(El Economista, 16-07-2026) | Mercantil, civil y administrativo

Una reciente sentencia del Tribunal Supremo ha fijado doctrina sobre una cuestión que hasta ahora había generado criterios dispares en los tribunales: la posibilidad de cortar los suministros de luz o agua en viviendas ocupadas ilegalmente. La resolución, dictada el 24 de junio y con ponencia del magistrado Andrés Martínez Arrieta, concluye que esta actuación no constituye un delito de coacciones cuando afecta a ocupantes sin ningún título que legitime su permanencia en el inmueble. Sin embargo, el criterio cambia cuando quien ocupa la vivienda dispone de un contrato u otro título válido, como ocurre con los inquilinos morosos.

El alto tribunal establece que, en los supuestos de ocupación ilegal de viviendas vacías, el propietario no incurre en un delito de coacciones si deja de pagar o corta los suministros, al entender que los ocupantes carecen de un derecho que les habilite para permanecer en el inmueble.

Por el contrario, cuando la persona que reside en la vivienda cuenta con un título jurídico que le permite ocuparla, aunque incumpla sus obligaciones de pago, la interrupción de suministros puede constituir un delito de coacciones. Esta interpretación afecta especialmente a los propietarios que tienen arrendatarios morosos, ya que, pese al impago de las rentas, el contrato de arrendamiento sigue otorgando inicialmente un derecho de ocupación mientras no exista una resolución judicial que lo extinga.
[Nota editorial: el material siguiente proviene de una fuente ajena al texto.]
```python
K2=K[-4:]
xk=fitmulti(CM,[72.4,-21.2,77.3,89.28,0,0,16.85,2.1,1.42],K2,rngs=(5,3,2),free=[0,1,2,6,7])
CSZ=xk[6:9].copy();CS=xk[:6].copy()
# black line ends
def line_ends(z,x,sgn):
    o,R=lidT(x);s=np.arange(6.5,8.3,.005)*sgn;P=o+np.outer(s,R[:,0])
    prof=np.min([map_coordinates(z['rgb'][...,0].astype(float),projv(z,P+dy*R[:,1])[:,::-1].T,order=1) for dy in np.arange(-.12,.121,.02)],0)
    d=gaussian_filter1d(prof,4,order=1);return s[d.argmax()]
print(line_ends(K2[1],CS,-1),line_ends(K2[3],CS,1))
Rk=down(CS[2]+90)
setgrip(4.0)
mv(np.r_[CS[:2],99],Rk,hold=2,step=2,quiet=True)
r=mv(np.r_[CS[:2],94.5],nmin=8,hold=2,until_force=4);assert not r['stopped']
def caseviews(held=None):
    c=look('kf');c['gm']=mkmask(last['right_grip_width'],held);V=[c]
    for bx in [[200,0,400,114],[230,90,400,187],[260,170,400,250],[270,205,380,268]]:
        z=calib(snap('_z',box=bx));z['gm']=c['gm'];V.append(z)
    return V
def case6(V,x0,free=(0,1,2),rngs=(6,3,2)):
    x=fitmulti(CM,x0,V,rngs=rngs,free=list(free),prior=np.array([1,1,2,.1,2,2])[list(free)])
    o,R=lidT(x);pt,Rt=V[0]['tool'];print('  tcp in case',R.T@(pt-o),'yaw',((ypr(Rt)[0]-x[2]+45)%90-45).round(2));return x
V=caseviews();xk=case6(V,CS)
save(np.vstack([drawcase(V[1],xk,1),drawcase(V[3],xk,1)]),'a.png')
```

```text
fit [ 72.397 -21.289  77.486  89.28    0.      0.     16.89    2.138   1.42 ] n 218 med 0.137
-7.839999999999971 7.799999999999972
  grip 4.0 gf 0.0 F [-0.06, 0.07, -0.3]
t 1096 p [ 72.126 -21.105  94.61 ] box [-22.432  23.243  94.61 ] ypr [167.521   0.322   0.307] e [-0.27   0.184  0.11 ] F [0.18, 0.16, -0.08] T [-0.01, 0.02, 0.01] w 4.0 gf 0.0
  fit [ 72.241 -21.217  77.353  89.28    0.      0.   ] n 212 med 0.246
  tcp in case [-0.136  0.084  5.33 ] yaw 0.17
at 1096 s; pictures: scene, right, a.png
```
La sentencia toma como referencia el caso de un hombre que interrumpió el suministro eléctrico de una vivienda para forzar que su expareja, copropietaria del inmueble y en proceso de separación, abandonara la vivienda. El Tribunal Supremo considera que esta conducta constituyó un delito de coacciones porque la mujer tenía derecho a residir en el inmueble y el corte del suministro supuso un medio de presión para obligarla a abandonar la vivienda contra su voluntad.

La decisión no ha sido unánime. Cuatro de los catorce magistrados que participaron en el Pleno formularon un voto particular discrepante. Los magistrados Antonio del Moral García, Eduardo de Porres Ortiz, Leopoldo Puente Segura y Javier Hernández García sostienen que la interrupción de los suministros no puede equipararse a un acto de violencia y, por tanto, no debería encajar en el delito de coacciones.

En su opinión, la sentencia amplía de forma excesiva el concepto de violencia hasta el punto de incluir actuaciones que no implican fuerza física ni intimidación. Además, consideran que la extinción de un contrato de suministro no puede convertirse automáticamente en una conducta delictiva y advierten del riesgo de utilizar el delito de coacciones como una vía para sancionar cualquier comportamiento considerado reprochable.

Desde el ámbito jurídico, la resolución ha generado valoraciones diversas. Arantxa Goenaga, abogada y socia del despacho AF Legis, considera que el fallo supone un avance importante frente al problema de la ocupación ilegal, ya que diferencia claramente entre quienes ocupan una vivienda sin ningún derecho y quienes disponen de un título legítimo para hacerlo.

No obstante, la letrada discrepa del criterio mantenido por la mayoría del Tribunal Supremo respecto a los inquilinos morosos y se muestra más próxima al voto particular. En su opinión, corresponde al arrendatario asumir los costes de los suministros y el propietario no debería verse obligado a mantener esos gastos cuando el inquilino incumple sus obligaciones contractuales. Esta cuestión podría seguir generando debate jurídico mientras no se produzcan nuevos pronunciamientos que delimiten el alcance de esta doctrina.